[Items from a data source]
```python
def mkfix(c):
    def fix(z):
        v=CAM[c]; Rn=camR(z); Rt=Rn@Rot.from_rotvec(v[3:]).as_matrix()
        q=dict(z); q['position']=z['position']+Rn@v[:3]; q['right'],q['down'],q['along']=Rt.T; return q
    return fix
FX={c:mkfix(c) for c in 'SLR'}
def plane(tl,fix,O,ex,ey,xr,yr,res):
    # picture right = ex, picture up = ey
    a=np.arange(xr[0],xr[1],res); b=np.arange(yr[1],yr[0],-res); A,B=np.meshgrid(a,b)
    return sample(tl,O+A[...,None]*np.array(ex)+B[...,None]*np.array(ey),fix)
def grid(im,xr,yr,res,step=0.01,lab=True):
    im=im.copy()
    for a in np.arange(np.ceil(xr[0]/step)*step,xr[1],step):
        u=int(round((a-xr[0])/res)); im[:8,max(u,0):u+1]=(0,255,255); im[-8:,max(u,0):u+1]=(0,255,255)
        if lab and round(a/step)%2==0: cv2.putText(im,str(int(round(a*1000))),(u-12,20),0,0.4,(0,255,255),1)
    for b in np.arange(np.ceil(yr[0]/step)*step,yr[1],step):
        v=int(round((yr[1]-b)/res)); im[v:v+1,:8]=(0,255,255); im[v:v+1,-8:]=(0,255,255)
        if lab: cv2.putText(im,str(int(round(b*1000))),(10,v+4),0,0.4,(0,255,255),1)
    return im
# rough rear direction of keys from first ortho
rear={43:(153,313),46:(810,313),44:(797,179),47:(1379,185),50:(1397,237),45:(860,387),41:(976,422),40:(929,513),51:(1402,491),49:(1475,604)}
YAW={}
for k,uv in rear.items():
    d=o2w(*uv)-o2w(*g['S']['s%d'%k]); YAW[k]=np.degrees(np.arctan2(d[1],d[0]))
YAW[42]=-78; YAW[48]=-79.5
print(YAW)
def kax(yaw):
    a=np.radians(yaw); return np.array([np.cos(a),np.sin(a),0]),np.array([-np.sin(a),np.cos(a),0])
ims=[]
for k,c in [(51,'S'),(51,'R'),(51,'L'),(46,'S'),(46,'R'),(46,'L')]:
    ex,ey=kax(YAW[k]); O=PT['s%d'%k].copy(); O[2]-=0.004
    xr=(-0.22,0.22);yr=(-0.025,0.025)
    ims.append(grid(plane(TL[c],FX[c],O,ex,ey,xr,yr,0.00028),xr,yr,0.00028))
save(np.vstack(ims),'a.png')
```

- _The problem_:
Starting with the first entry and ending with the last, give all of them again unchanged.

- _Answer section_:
```python
def mkfix(c):
    def fix(z):
        v=CAM[c]; Rn=camR(z); Rt=Rn@Rot.from_rotvec(v[3:]).as_matrix()
        q=dict(z); q['position']=z['position']+Rn@v[:3]; q['right'],q['down'],q['along']=Rt.T; return q
    return fix
FX={c:mkfix(c) for c in 'SLR'}
def plane(tl,fix,O,ex,ey,xr,yr,res):
    # picture right = ex, picture up = ey
    a=np.arange(xr[0],xr[1],res); b=np.arange(yr[1],yr[0],-res); A,B=np.meshgrid(a,b)
    return sample(tl,O+A[...,None]*np.array(ex)+B[...,None]*np.array(ey),fix)
def grid(im,xr,yr,res,step=0.01,lab=True):
    im=im.copy()
    for a in np.arange(np.ceil(xr[0]/step)*step,xr[1],step):
        u=int(round((a-xr[0])/res)); im[:8,max(u,0):u+1]=(0,255,255); im[-8:,max(u,0):u+1]=(0,255,255)
        if lab and round(a/step)%2==0: cv2.putText(im,str(int(round(a*1000))),(u-12,20),0,0.4,(0,255,255),1)
    for b in np.arange(np.ceil(yr[0]/step)*step,yr[1],step):
        v=int(round((yr[1]-b)/res)); im[v:v+1,:8]=(0,255,255); im[v:v+1,-8:]=(0,255,255)
        if lab: cv2.putText(im,str(int(round(b*1000))),(10,v+4),0,0.4,(0,255,255),1)
    return im
# rough rear direction of keys from first ortho
rear={43:(153,313),46:(810,313),44:(797,179),47:(1379,185),50:(1397,237),45:(860,387),41:(976,422),40:(929,513),51:(1402,491),49:(1475,604)}
YAW={}
for k,uv in rear.items():
    d=o2w(*uv)-o2w(*g['S']['s%d'%k]); YAW[k]=np.degrees(np.arctan2(d[1],d[0]))
YAW[42]=-78; YAW[48]=-79.5
print(YAW)
def kax(yaw):
    a=np.radians(yaw); return np.array([np.cos(a),np.sin(a),0]),np.array([-np.sin(a),np.cos(a),0])
ims=[]
for k,c in [(51,'S'),(51,'R'),(51,'L'),(46,'S'),(46,'R'),(46,'L')]:
    ex,ey=kax(YAW[k]); O=PT['s%d'%k].copy(); O[2]-=0.004
    xr=(-0.22,0.22);yr=(-0.025,0.025)
    ims.append(grid(plane(TL[c],FX[c],O,ex,ey,xr,yr,0.00028),xr,yr,0.00028))
save(np.vstack(ims),'a.png')
```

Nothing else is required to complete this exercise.